Vor über vier Jahren sagte finews.ch der Banken-App Twint ein Scheitern voraus. Twint ist inzwischen eine Super-App – für Schweizer Verhältnisse. Als Nutzer lernt man eben dazu. Aber auch Twint muss noch lernen.

«Ich werde Twint nicht mehr benutzen», schrieb ich im Sommer 2017 kurz nach dem Neustart der Schweizer Bezahl-App auf finews.ch. Ein gescheiterter Bezahlversuch beim Coop hatte meinen ganzen Goodwill von Beginn weg zerstört.

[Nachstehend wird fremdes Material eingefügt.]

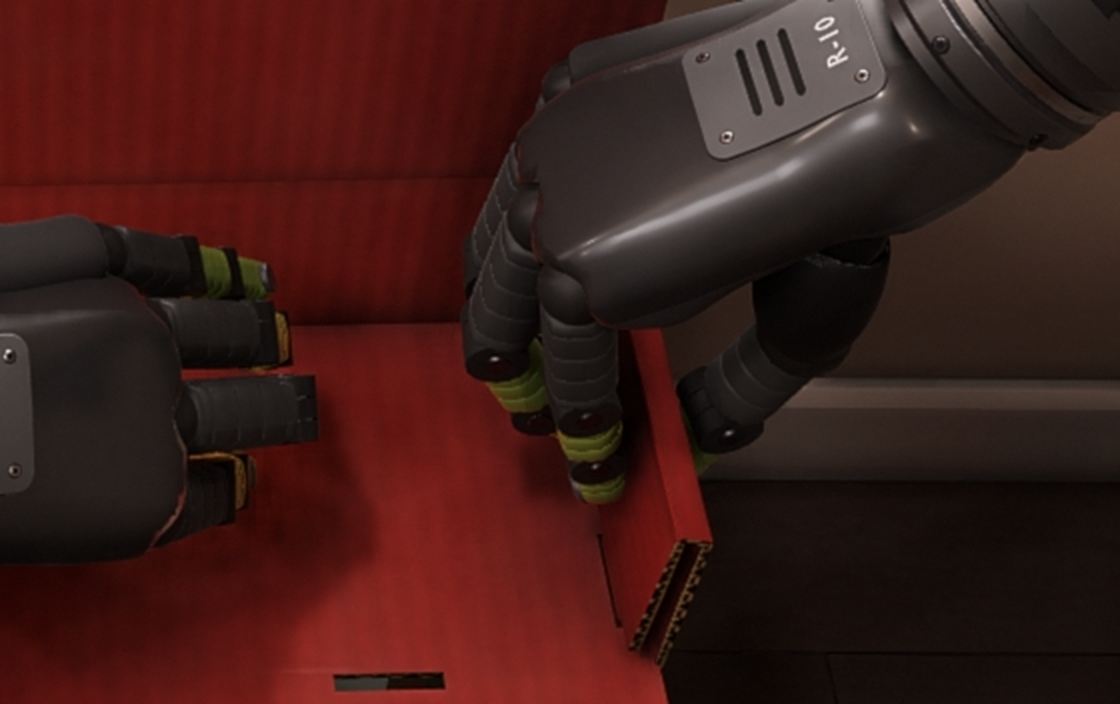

Meine Prognose lautete damals, dass Twint den Wettstreit mit Apple Pay als digitale und kontaktlose Bezahlfunktion verlieren werde. Bis auf wenige Funktionen wie die Peer-to-Peer-Bezahlung biete Twint keine Vorteile, Twint sei nicht sonderlich nutzerfreundlich, werde es nicht schaffen, einen Netzwerkeffekt herzustellen, und der grösste Nachteil von Twint im Vergleich zu internationalen Bezahl-Apps sei die Beschränkung auf den Schweizer Markt.

Durchbruch im Corona-Jahr

Viereinhalb Jahre später ergeben Berechnungen der Hochschule Luzern: Twint hat sich als die Schweizer digitale Bezahllösung durchgesetzt. Der Marktanteil belaufe sich auf 75 Prozent, zitierte die «Sonntagszeitung» (Artikel bezahlpflichtig) aus den Berechnungen der Hochschule. 40 Prozent der Schweizer Bevölkerung über 15 Jahren haben die Twint-App auf ihrem Smartphone. Drei Millionen Nutzer vollziehen monatlich im Schnitt rund drei Transaktionen. Damit ist die Nutzung von Twint im vergangenen Jahr förmlich explodiert.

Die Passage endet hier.